Active Learning for Rapid Design of Vaccines and Antibodies
Thomas Desautels | 20-ERD-032
The LDRD ER "Active Learning for Rapid Design of Vaccines and Antibodies" was conceived to address a need for rapid, scalable, computational design of therapeutic or prophylactic antibodies and vaccine antigens, two important classes of protein medical countermeasure (MCM). The state of the art at the beginning of the program, shortly prior to the COVID-19 pandemic, was that vaccine antigens and therapeutic antibodies were difficult and costly to develop from pathogens, in the case of vaccines, or discover from human or animal immune systems, in the case of antibodies. In both cases, the COVID-19 pandemic has seen some process acceleration. However, MCM proteins can be evaded by an evolving pathogen, as has happened repeatedly during the pandemic. Intentional, pre-emptive design, enabled by DOE computing, could result in significant acceleration of MCM design and delivery. Further advantages might accrue in terms of robustness to ongoing pathogen evasion when the designed MCMs are deployed. We approached this problem by building and expanding an autonomous, closed-loop, active learning software system meeting the requirements for deployment on Livermore Computing (LC) resources, deploying a suite of binding prediction codes and other protein design evaluation tools onto LC resources, and repeatedly exercising these methods for design of antigens (pre-pandemic) and antibodies (during the pandemic).
With the advent of COVID-19, significant additional resources were provided by LLNL, including an affiliated LDRD program for laboratory work (20-ERD-064).

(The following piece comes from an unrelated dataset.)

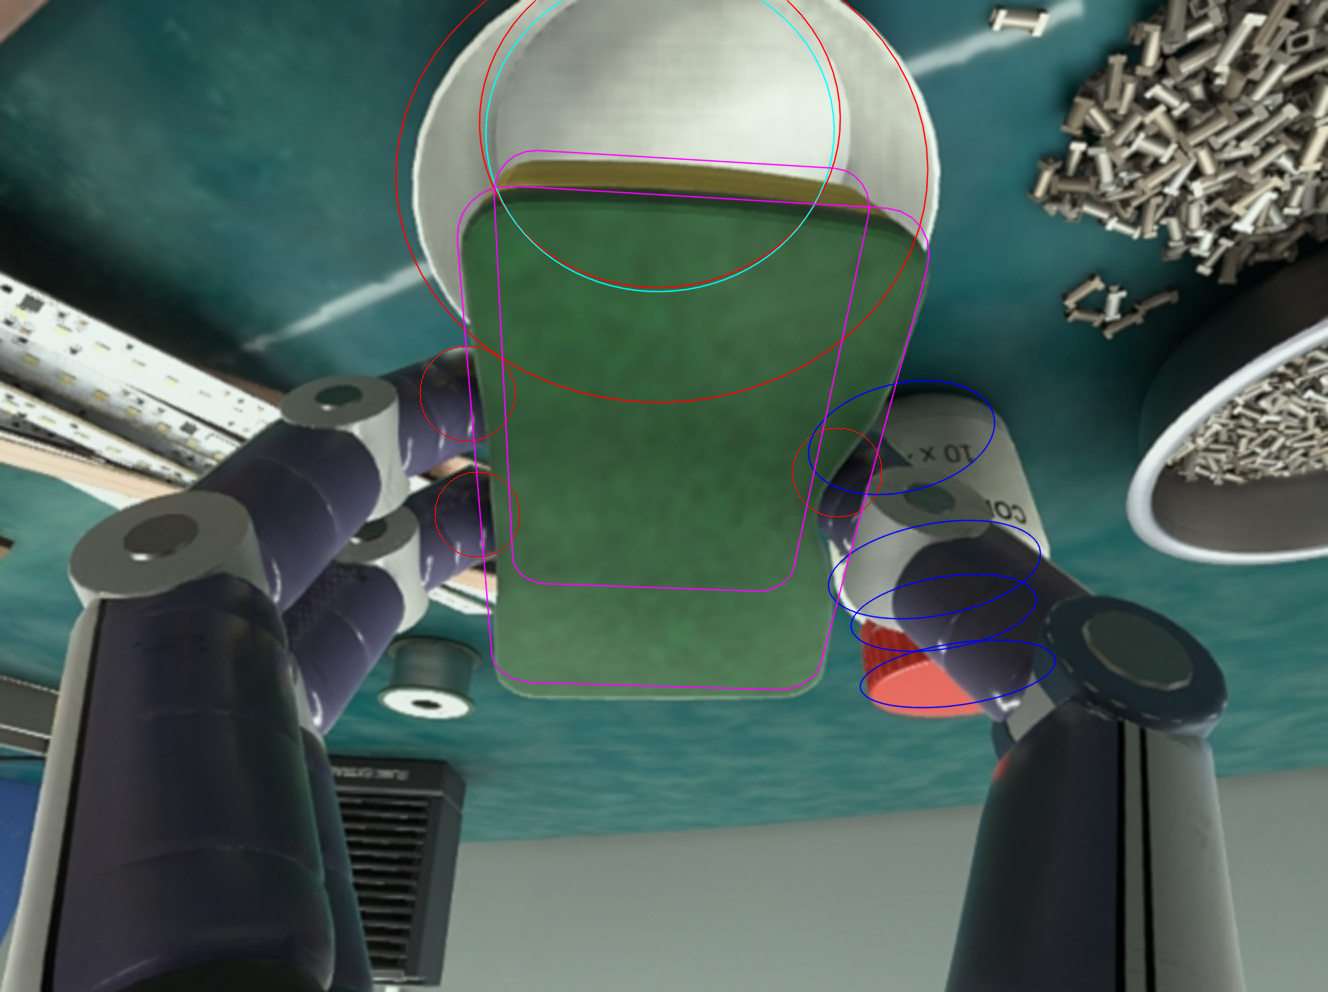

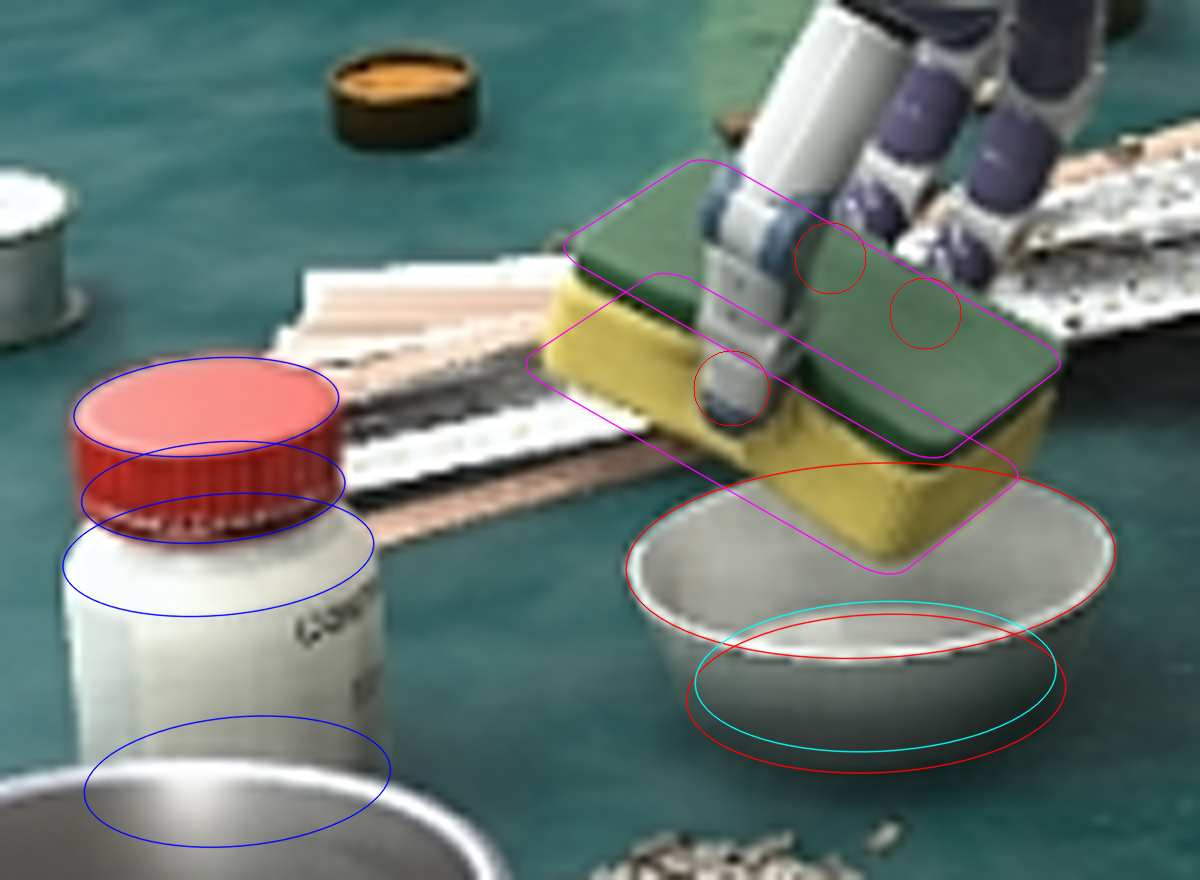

Starting from early in the pandemic, we targeted SARS-CoV-2, the causative agent of COVID-19, by re-purposing neutralizing antibodies against SARS-CoV-1 that had been identified in the wake of that outbreak in the early 2000's. We successfully re-targeted three different anti-SARS-CoV-1 antibodies to neutralize SARS-CoV-2 in vitro. As antibodies were identified from the blood of humans infected with SARS-CoV-2, we shifted to collaborate with academic partners to develop improved versions of their human-derived antibodies. The capabilities developed by 20-ERD-032 were employed in rapid response to the emergence of the Omicron variant of concern (VOC) in late 2021. In a matter of weeks, we computationally designed derivative antibodies of COV2-2130, one of two antibodies from Vanderbilt that form the basis of the AstraZeneca Evusheld prophylactic drug product. This drug product suffers a serious loss of efficacy against Omicron BA.1 and BA.1.1, the first Omicron strains. Our designs were successful, including a pair of designs which provide potent neutralization of not only Omicron BA.1 and BA.1.1, but also the earlier Delta variant, and subsequent Omicron strains including BA.2, BA.4, BA.5, and BA.2.75, demonstrating that our multi-target design process can, by its nature, produce robust antibody designs that strictly improve over the parental antibody. These results, recognized by a 2022 Director's Science and Technology award, have enabled the follow-on GUIDE program, to commence in FY23. We intend to publish shortly.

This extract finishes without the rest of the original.